第二十七話 友直真先――ストライカー 4
ノブこと、
そもそもオートマの軽自動車は親切な二人組にもらったという。そんな馬鹿な、と
世の中が変わったとして、ノブはノブだ。少し臆病で、だけど優しさの塊みたいなノブが窃盗とか強盗だとかをする姿はまったく想像できない。だからなんとなくマサキは納得してみる。人一倍慎重な高二のノブが、車の運転などという危険を冒している謎は解けたから、それはそれで良しということにして。
「たしかこの辺りのはずだよ、マサキ」
ノブがピンクでデコデコしたスマホを手に言った。見慣れないスマホはノブのものでも、ましてやユウナのものでもない。ノブが言うには、車の持ち主の忘れ物ということらしい。

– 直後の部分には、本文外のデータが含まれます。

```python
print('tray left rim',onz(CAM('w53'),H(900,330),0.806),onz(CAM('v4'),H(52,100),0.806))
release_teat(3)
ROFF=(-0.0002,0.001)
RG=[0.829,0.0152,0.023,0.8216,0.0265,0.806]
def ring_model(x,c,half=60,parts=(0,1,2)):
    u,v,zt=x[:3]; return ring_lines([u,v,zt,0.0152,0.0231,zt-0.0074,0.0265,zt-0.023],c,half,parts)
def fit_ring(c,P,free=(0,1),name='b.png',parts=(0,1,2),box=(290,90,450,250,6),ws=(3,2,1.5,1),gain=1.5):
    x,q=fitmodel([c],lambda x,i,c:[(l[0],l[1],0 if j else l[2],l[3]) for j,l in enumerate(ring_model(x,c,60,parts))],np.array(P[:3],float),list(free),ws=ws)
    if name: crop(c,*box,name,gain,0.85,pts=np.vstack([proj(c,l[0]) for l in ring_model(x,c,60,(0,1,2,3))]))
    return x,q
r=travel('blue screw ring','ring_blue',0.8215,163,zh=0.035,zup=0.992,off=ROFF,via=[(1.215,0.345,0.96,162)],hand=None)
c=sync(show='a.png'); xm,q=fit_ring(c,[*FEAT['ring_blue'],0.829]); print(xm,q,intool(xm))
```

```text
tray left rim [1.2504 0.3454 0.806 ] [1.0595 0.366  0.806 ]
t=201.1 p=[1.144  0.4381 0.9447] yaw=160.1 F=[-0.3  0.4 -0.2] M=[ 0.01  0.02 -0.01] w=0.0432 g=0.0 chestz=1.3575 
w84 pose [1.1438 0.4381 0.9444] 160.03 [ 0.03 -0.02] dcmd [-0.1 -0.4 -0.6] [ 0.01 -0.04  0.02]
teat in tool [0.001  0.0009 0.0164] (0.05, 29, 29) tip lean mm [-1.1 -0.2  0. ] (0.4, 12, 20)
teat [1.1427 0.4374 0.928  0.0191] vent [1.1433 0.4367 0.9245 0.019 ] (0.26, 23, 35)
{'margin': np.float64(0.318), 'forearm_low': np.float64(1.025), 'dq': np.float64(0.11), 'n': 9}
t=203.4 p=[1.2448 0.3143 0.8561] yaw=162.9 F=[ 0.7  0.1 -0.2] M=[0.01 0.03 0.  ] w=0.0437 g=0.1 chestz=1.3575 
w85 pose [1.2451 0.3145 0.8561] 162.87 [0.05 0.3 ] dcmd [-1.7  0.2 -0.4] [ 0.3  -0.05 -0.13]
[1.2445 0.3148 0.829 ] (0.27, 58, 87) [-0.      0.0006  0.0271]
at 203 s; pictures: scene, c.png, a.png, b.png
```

なんにせよ、ロックも掛かっていないスマホが重宝することに変わりはない。車内には充電器があるし、都市自体の通信状況に支障はない。不条理な世の中には違いないが、ありがたい話ではあった。
「本当に行くの?」
ノブは不安げな瞳で訊いた。
マサキは頷き返して車のドアを開ける。伸びざらした髪を掻き上げ、キャップを被った。ノブが事前に調達して後部座席に放置されていたそれはマサキの頭にしっくり収まる。そしてキャップを被ることなど野球を辞めて以来だと、マサキは思い至る。再々放送のアニメに出てきたガンマンが命中精度を上げる為に帽子のツバを折るのを見てから、マサキもキャップのツバを折るのが習慣となっていた。今被ったキャップのツバも既に折り曲げてあった。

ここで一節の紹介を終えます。